DNA

DNA animation

A brief summary of what DNA is, with details about its function and discovery.

Deoxyribonucleic acid is a substance which forms the genetic structure of all living organism. DNA is found in the chromosomes contained within the nuclei of living cells, where it is arranged in a double helix structure. The structure is made up of small sections called genes. Each gene helps to control the production of proteins within a cell, and through this they determine the physical characteristics of the organism. The individual strands of DNA are made up of combinations of six different chemicals: Adenine, Thymine, Cytosine, Deoxyribose sugar, Guanine and Phosphate. The chemicals are arranged in nucleotides, with a phosphate molecule first, then a sugar molecule, and then the “base” (adenine, thymine, cytosine, guanine). A DNA strand is formed when two nucleotides lock together. Cytosine is always opposite a guanine nucleotide, because the two molecules are shaped to perfectly lock together, making them “base pairs”. Adenine and thymine are also base pairs. The base pairing rule allows DNA to be replicated when cells divide, because the strands on one helix can have their base pairs made up to match.

Genes determine the phenotype (what the resulting organism will look like). There are often different forms of the same gene (each of which has, for instance, a different eye colour), and these are known as alleles. When a new organism is formed –sexually, it will often inherit two different alleles , one from each parent, but only one allele will be used, while the other remains dormant. We call one allele “dominant” and the other “recessive”. In human eyes, for instance, the allele for brown cornea is dominant to its blue counterpart, so if a person with brown eyes (BB) mates with a person with blue eyes (bb), their child will have brown eyes (Bb). However, if a Bb person mates with a bb person, at least some of their children will have blue eyes again.

As mentioned earlier, DNA molecules are coiled into structures called chromosomes. These consist of one double-stranded DNA molecule tightly coiled around proteins called histones. The number of chromosomes in a cell is different depending on the species. Humans normally have 46, of which there are 22 pairs common to both sexes. The 23rd pair, for females, consists of two X shaped chromosomes, but males have a mismatched pair of one X and one Y shaped. It is this difference which determines a person’s gender.
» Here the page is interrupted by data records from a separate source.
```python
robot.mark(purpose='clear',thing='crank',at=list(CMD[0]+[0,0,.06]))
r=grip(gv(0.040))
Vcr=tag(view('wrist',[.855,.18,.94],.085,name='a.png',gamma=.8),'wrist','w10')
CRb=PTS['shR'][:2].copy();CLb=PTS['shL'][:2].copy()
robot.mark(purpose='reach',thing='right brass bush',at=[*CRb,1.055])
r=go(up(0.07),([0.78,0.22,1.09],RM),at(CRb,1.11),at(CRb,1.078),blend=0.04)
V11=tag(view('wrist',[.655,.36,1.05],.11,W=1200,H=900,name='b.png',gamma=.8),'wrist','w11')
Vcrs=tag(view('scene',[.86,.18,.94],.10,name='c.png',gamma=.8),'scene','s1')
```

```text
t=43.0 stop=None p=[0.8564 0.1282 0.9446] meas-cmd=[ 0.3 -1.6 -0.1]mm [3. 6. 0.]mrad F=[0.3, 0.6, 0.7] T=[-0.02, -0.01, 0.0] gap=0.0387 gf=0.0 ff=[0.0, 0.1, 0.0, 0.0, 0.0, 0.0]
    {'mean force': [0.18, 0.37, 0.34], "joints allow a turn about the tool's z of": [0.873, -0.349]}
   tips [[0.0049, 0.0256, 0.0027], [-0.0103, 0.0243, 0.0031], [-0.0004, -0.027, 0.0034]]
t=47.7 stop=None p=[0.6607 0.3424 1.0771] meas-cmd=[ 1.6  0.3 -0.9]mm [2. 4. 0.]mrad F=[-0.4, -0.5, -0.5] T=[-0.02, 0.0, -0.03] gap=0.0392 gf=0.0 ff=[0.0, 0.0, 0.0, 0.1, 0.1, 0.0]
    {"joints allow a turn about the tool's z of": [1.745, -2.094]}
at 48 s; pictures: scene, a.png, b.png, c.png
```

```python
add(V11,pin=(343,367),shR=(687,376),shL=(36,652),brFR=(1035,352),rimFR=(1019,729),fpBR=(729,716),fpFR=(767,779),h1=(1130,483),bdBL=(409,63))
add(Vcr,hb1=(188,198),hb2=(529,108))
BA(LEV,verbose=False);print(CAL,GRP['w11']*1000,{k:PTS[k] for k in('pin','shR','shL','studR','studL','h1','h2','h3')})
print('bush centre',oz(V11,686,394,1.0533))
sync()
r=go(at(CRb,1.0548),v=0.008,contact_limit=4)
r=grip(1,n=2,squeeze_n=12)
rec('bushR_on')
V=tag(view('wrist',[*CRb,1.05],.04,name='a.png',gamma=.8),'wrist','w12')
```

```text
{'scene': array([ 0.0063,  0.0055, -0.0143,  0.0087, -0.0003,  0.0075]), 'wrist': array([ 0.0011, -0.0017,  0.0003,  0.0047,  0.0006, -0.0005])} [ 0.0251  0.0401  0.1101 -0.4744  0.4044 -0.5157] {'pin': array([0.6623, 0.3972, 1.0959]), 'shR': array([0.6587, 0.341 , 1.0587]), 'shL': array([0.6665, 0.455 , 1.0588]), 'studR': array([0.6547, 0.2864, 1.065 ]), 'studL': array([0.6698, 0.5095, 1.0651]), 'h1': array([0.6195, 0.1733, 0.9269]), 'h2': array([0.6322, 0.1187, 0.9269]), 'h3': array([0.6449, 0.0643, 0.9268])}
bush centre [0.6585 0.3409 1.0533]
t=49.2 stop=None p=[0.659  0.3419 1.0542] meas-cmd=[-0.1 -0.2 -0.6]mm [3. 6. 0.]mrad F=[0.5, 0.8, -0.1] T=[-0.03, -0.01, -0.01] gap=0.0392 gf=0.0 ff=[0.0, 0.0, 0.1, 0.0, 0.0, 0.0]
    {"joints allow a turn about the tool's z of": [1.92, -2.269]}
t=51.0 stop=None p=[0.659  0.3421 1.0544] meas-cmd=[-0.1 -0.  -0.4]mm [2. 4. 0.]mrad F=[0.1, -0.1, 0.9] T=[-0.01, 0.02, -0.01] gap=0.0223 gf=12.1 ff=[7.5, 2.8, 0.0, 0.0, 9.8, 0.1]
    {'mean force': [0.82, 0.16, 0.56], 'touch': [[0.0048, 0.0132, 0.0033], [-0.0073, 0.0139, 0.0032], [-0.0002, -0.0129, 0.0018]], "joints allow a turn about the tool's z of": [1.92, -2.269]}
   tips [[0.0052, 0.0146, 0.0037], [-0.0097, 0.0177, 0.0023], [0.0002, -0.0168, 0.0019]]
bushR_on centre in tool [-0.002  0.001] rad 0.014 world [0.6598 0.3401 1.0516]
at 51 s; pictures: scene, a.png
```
Other species have different numbers of chromosomes: Goats have 60, cats have 38, kangaroos have 16, and snails have 24. The number of chromosomes that an organism has is believed to depend on the number of evolutionary stages which came before its own phenotype.

Occasionally, people can be born with the wrong number of chromosomes. People with Down Syndrome, for instance, have an extra 21st chromosome, and girls with Turner Syndrome are born missing one X chromosome. These birth defects often lead to slowed development, and physical deformities.

DNA as we now know it was first discovered in 1953 by Cambridge University scientists James Watson and Francis Crick. Up until that point, it had been accepted that DNA was the substance which carried genes from one generation to the next, but little was known about what DNA actually was, or how it worked.

Watson and Crick used the research done by Rosalind Franklin, in which she used X-ray diffraction to take pictures of crystalline DNA. Watson and Crick used this research to work out the double helix structure of DNA to match the photographs. Their proposal is now accepted by scientists worldwide. Watson and Crick were awarded the Nobel Prize in 1962, but by then Franklin had died of cancer, and the prize is not allowed to be awarded posthumously.